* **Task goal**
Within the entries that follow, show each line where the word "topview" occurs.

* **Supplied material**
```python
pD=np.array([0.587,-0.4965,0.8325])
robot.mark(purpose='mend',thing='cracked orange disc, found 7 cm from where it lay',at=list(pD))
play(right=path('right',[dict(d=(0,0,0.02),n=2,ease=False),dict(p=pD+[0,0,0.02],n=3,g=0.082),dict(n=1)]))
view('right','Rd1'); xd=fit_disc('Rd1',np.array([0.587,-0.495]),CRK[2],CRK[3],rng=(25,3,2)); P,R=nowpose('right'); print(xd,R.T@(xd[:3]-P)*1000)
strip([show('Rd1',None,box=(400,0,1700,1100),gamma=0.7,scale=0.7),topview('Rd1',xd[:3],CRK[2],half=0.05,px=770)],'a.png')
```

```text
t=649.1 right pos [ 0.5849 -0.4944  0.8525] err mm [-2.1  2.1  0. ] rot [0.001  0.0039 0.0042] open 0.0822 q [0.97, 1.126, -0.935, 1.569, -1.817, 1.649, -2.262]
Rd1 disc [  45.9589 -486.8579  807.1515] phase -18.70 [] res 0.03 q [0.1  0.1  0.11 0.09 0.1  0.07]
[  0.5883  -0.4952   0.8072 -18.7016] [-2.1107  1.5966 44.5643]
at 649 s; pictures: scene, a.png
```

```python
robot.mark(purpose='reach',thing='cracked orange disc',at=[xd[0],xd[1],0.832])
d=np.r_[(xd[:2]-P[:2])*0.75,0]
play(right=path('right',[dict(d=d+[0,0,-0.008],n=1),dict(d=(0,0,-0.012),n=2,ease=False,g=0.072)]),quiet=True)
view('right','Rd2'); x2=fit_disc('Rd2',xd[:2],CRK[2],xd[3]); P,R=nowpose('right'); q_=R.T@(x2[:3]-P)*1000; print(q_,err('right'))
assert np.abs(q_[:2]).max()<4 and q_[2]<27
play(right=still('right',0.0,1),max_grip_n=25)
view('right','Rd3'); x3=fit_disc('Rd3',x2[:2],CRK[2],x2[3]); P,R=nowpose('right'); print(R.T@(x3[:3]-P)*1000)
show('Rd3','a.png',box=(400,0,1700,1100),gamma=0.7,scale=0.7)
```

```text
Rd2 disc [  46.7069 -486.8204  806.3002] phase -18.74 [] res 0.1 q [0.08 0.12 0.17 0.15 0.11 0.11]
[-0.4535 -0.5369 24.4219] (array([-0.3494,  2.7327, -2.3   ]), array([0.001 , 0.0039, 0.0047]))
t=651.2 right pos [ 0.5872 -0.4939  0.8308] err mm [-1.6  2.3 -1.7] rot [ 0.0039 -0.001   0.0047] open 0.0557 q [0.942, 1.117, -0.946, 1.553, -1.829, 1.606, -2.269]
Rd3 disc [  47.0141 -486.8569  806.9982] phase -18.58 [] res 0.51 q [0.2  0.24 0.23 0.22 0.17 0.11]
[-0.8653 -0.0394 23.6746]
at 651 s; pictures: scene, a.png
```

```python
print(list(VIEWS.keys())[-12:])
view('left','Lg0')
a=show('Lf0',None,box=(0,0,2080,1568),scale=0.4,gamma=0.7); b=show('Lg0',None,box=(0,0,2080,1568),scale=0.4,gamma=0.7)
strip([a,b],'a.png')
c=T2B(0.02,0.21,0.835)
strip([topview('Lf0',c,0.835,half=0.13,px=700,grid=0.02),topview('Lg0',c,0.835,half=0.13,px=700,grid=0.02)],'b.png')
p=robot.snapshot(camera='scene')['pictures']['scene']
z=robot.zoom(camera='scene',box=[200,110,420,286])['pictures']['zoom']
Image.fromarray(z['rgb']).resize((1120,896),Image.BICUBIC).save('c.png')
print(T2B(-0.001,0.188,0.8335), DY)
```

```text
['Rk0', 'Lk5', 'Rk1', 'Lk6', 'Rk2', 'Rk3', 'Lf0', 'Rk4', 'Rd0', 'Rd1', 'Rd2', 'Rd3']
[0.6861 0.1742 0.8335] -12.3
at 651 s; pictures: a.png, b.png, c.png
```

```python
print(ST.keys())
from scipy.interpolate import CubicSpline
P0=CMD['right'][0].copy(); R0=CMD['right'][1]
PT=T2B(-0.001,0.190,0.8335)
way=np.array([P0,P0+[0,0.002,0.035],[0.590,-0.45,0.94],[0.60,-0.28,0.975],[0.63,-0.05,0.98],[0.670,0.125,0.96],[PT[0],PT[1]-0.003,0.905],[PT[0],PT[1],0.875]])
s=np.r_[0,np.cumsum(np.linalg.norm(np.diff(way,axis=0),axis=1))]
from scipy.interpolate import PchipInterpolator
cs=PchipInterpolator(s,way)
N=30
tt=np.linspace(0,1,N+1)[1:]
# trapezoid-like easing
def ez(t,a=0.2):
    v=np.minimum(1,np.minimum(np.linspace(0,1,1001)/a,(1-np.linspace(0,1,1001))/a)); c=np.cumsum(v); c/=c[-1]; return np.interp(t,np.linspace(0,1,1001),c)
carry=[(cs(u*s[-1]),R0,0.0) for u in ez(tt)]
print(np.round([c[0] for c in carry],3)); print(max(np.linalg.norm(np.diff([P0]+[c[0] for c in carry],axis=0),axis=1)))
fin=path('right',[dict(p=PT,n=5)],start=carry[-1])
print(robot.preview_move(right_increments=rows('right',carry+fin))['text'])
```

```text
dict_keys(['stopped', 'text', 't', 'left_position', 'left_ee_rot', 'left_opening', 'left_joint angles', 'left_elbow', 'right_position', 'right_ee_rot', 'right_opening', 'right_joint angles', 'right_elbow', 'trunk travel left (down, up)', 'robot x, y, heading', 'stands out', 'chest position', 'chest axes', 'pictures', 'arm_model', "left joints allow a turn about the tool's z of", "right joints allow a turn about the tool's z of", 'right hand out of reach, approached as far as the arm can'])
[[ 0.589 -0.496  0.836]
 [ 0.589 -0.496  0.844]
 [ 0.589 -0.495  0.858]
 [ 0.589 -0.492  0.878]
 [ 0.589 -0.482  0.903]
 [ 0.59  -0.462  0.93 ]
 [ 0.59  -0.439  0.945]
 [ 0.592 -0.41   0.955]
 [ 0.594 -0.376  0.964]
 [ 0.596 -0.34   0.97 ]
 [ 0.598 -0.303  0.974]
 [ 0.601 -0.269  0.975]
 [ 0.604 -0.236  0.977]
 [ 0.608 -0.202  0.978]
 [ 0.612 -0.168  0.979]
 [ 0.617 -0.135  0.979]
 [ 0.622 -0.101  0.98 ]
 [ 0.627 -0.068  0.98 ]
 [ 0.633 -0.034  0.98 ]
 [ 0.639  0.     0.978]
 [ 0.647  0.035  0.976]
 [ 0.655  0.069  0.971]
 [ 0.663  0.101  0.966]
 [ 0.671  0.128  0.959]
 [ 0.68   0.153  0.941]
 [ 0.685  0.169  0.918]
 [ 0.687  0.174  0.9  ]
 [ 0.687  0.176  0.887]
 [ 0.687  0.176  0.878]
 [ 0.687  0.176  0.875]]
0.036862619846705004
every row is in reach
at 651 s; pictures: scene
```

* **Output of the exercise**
strip([show('Rd1',None,box=(400,0,1700,1100),gamma=0.7,scale=0.7),topview('Rd1',xd[:3],CRK[2],half=0.05,px=770)],'a.png')
strip([topview('Lf0',c,0.835,half=0.13,px=700,grid=0.02),topview('Lg0',c,0.835,half=0.13,px=700,grid=0.02)],'b.png')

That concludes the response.